30 The arrangements for proving and admission of claims are detailed in Schedule 3, made applicable by clause 10 of the Scheme Document. Clause 1.1 of Schedule 3 provided for the Administrator to issue a notice to unsecured creditors (but not Farmer Creditors), requiring that they formally prove their claims on or before a stated date, which became the "Lodgement Date". An advertisement to similar effect was required by clause 1.2 to be lodged in various newspapers. The Administrator's notice was required to comply with Schedule 4.
31 The following provisions of Schedule 3 are of particular importance:
" 1. FORMAL PROOF OF UNSECURED CREDITORS' CLAIM
The Administrator will issue a notice to all Unsecured Creditors other than Farmer Creditors and Interstate Farmer Creditors, requiring them to formally prove their Claims and: …
1.3 subject to paragraph 7 of the Schedule, in order to have their Claims admitted so as to participate in a distribution from the General Scheme Fund, those Unsecured Creditors must formally prove their Claims to the Administrator by lodging with the Administrator a Form 535 Formal Proof of Debt or Claim (General Form) and accompanying documents evidencing the Claim by the Lodgement Date."

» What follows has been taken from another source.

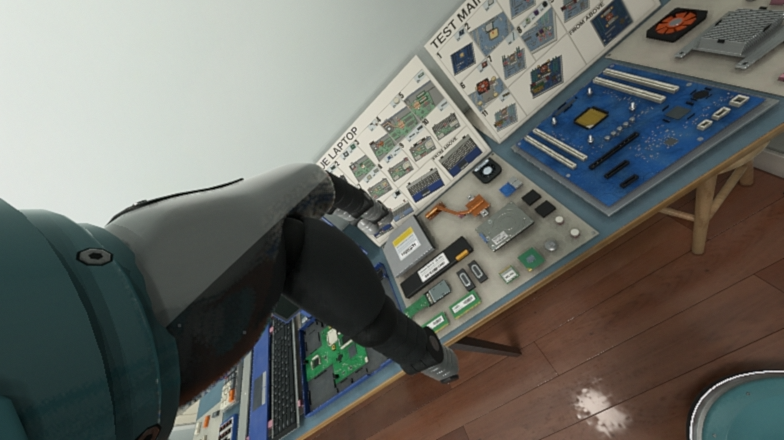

" 7. LIMITATION OF CLAIMS WHERE NO PROOF OF DEBT SUBMITTED" 2. APPLICATION OF DIVISION 6 OF PART 5.6 OF THE LAW
Except where inconsistent with a provision of this Arrangement, the provisions of subdivisions A, B, C and E of Division 6 of Part 5.6 of the Law and the Regulations applicable to those provisions, apply to the making, determination and admission of Claims of Unsecured Creditors under this Arrangement as if the references to the liquidator were references to the Administrator. …"
Any Unsecured Creditor to whom the notice referred to in paragraph 1.1 of the Schedule is sent must submit a proof of debt to formally prove their Claim so that it is received by the Administrator by the Lodgement Date, failing which:
7.1 the Administrator will assess the Claim by reference to the material presently in the Grains Board's possession; and
7.2 the Administrator must not admit the Claim for an amount that exceeds the amount ascribed to that Creditor in the list of Claims recorded in schedule # of the Explanatory Statement."
I should interpolate here that, although "schedule #" are the words appearing in clause 7 of Schedule 3 to the Scheme Document, Schedule 9A to the Report as to Affairs which was Appendix 1 to the Explanatory Statement of August 2001 is a list of contingent liabilities, which includes "Louis Dreyfus/Ray Brooks - possible damages claim in respect of NSWGB contracts - gross liability $117,834 - estimated to rank for or capped at $117,834". Schedule 9A appears to be the schedule intended to be designated by clause 7, and therefore the amount ascribed to the plaintiff for the purposes of clause 7 is $117,834. However, since the First Claim was lodged within time (in the circumstances that I shall describe), clause 7.2 has no application in respect of that claim or any permitted amendment of it.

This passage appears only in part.